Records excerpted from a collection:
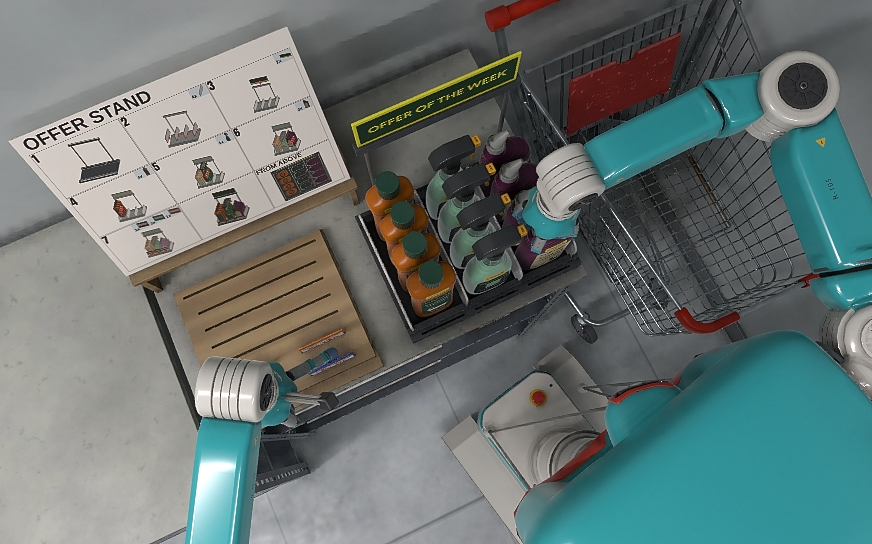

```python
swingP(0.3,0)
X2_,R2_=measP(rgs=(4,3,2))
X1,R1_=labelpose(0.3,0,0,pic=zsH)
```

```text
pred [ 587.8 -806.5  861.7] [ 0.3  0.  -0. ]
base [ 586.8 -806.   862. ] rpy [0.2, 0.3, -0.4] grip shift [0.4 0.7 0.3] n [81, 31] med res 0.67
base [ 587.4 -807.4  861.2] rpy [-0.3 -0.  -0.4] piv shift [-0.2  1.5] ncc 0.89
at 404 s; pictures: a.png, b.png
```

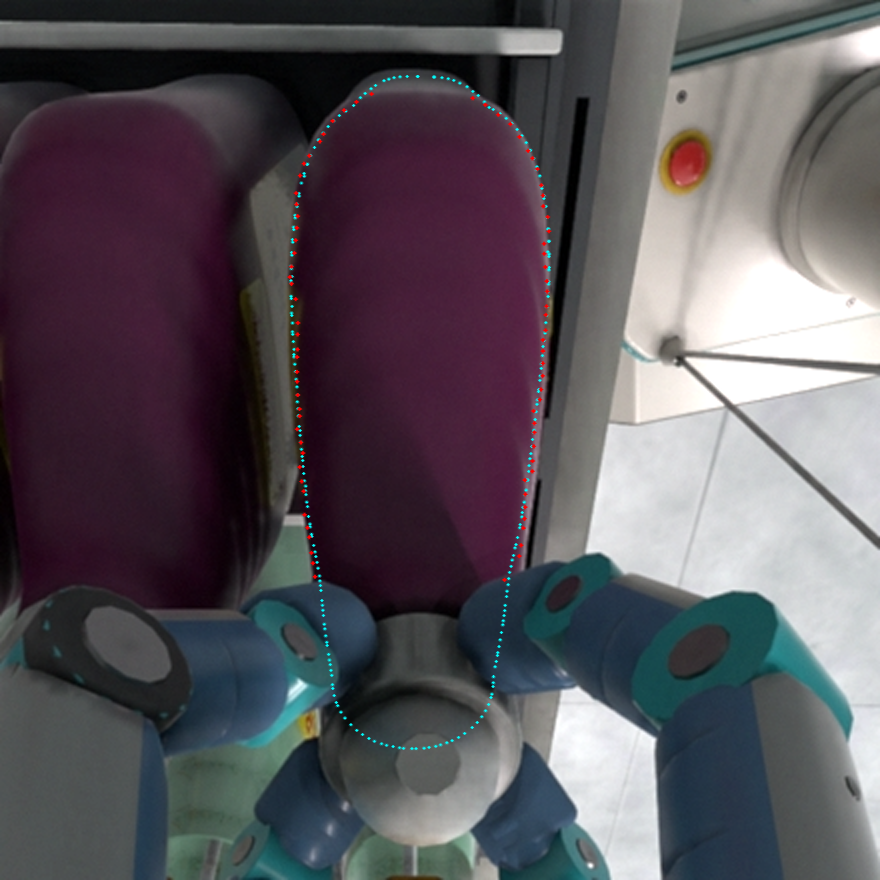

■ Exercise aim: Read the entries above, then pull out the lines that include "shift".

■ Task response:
base [ 586.8 -806.   862. ] rpy [0.2, 0.3, -0.4] grip shift [0.4 0.7 0.3] n [81, 31] med res 0.67
base [ 587.4 -807.4  861.2] rpy [-0.3 -0.  -0.4] piv shift [-0.2  1.5] ncc 0.89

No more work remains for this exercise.